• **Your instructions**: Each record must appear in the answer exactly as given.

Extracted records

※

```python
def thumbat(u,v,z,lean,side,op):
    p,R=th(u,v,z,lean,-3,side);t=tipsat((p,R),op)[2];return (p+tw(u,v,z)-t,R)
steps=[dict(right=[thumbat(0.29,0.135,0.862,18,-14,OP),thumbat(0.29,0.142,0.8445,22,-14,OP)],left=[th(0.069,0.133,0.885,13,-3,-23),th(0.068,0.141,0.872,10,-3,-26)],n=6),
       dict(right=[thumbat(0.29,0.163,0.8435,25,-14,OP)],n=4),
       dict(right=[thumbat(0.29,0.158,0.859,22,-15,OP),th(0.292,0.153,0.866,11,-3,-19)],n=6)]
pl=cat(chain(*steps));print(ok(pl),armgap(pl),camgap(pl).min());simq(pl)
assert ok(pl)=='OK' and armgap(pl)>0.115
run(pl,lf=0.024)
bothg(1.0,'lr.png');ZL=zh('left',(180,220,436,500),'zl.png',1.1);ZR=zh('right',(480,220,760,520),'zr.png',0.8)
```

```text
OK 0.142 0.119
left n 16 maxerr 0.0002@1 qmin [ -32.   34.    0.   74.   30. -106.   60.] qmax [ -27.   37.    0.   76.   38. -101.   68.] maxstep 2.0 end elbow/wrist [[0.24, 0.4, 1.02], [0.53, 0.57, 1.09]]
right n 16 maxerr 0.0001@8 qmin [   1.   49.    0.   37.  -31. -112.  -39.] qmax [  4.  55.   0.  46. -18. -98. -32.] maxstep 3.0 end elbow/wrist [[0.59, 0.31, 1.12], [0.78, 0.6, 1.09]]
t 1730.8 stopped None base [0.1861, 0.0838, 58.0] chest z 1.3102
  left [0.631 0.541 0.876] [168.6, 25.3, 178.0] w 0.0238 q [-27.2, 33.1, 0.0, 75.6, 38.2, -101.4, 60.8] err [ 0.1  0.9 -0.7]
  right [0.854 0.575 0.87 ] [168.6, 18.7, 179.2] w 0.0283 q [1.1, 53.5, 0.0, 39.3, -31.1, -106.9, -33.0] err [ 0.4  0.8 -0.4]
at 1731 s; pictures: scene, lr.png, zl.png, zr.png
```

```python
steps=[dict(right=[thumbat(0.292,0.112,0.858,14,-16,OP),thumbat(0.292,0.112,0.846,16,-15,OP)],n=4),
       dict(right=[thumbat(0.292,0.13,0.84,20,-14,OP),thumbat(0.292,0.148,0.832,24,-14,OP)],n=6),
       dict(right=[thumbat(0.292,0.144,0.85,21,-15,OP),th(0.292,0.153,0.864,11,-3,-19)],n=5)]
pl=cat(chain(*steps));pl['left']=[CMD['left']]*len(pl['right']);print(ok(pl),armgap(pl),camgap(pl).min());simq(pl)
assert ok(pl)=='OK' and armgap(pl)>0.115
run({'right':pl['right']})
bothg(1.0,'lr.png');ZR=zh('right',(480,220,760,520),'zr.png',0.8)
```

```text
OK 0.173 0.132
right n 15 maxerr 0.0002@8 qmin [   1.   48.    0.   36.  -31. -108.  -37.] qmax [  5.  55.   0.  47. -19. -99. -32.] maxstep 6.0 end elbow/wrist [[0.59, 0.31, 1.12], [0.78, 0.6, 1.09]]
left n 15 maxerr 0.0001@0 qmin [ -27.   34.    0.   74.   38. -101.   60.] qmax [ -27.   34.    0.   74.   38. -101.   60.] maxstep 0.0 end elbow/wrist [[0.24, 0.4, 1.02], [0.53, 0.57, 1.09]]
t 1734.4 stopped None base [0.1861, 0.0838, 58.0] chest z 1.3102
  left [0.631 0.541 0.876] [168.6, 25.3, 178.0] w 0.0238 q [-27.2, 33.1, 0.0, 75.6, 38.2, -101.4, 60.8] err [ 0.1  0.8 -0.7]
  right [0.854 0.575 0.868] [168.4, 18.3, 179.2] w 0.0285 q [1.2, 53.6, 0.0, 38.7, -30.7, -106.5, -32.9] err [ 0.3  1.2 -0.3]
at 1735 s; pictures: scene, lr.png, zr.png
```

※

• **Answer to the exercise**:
```python
def thumbat(u,v,z,lean,side,op):
    p,R=th(u,v,z,lean,-3,side);t=tipsat((p,R),op)[2];return (p+tw(u,v,z)-t,R)
steps=[dict(right=[thumbat(0.29,0.135,0.862,18,-14,OP),thumbat(0.29,0.142,0.8445,22,-14,OP)],left=[th(0.069,0.133,0.885,13,-3,-23),th(0.068,0.141,0.872,10,-3,-26)],n=6),
       dict(right=[thumbat(0.29,0.163,0.8435,25,-14,OP)],n=4),
       dict(right=[thumbat(0.29,0.158,0.859,22,-15,OP),th(0.292,0.153,0.866,11,-3,-19)],n=6)]
pl=cat(chain(*steps));print(ok(pl),armgap(pl),camgap(pl).min());simq(pl)
assert ok(pl)=='OK' and armgap(pl)>0.115
run(pl,lf=0.024)
bothg(1.0,'lr.png');ZL=zh('left',(180,220,436,500),'zl.png',1.1);ZR=zh('right',(480,220,760,520),'zr.png',0.8)
```

```text
OK 0.142 0.119
left n 16 maxerr 0.0002@1 qmin [ -32.   34.    0.   74.   30. -106.   60.] qmax [ -27.   37.    0.   76.   38. -101.   68.] maxstep 2.0 end elbow/wrist [[0.24, 0.4, 1.02], [0.53, 0.57, 1.09]]
right n 16 maxerr 0.0001@8 qmin [   1.   49.    0.   37.  -31. -112.  -39.] qmax [  4.  55.   0.  46. -18. -98. -32.] maxstep 3.0 end elbow/wrist [[0.59, 0.31, 1.12], [0.78, 0.6, 1.09]]
t 1730.8 stopped None base [0.1861, 0.0838, 58.0] chest z 1.3102
  left [0.631 0.541 0.876] [168.6, 25.3, 178.0] w 0.0238 q [-27.2, 33.1, 0.0, 75.6, 38.2, -101.4, 60.8] err [ 0.1  0.9 -0.7]
  right [0.854 0.575 0.87 ] [168.6, 18.7, 179.2] w 0.0283 q [1.1, 53.5, 0.0, 39.3, -31.1, -106.9, -33.0] err [ 0.4  0.8 -0.4]
at 1731 s; pictures: scene, lr.png, zl.png, zr.png
```

```python
steps=[dict(right=[thumbat(0.292,0.112,0.858,14,-16,OP),thumbat(0.292,0.112,0.846,16,-15,OP)],n=4),
       dict(right=[thumbat(0.292,0.13,0.84,20,-14,OP),thumbat(0.292,0.148,0.832,24,-14,OP)],n=6),
       dict(right=[thumbat(0.292,0.144,0.85,21,-15,OP),th(0.292,0.153,0.864,11,-3,-19)],n=5)]
pl=cat(chain(*steps));pl['left']=[CMD['left']]*len(pl['right']);print(ok(pl),armgap(pl),camgap(pl).min());simq(pl)
assert ok(pl)=='OK' and armgap(pl)>0.115
run({'right':pl['right']})
bothg(1.0,'lr.png');ZR=zh('right',(480,220,760,520),'zr.png',0.8)
```

```text
OK 0.173 0.132
right n 15 maxerr 0.0002@8 qmin [   1.   48.    0.   36.  -31. -108.  -37.] qmax [  5.  55.   0.  47. -19. -99. -32.] maxstep 6.0 end elbow/wrist [[0.59, 0.31, 1.12], [0.78, 0.6, 1.09]]
left n 15 maxerr 0.0001@0 qmin [ -27.   34.    0.   74.   38. -101.   60.] qmax [ -27.   34.    0.   74.   38. -101.   60.] maxstep 0.0 end elbow/wrist [[0.24, 0.4, 1.02], [0.53, 0.57, 1.09]]
t 1734.4 stopped None base [0.1861, 0.0838, 58.0] chest z 1.3102
  left [0.631 0.541 0.876] [168.6, 25.3, 178.0] w 0.0238 q [-27.2, 33.1, 0.0, 75.6, 38.2, -101.4, 60.8] err [ 0.1  0.8 -0.7]
  right [0.854 0.575 0.868] [168.4, 18.3, 179.2] w 0.0285 q [1.2, 53.6, 0.0, 38.7, -30.7, -106.5, -32.9] err [ 0.3  1.2 -0.3]
at 1735 s; pictures: scene, lr.png, zr.png
```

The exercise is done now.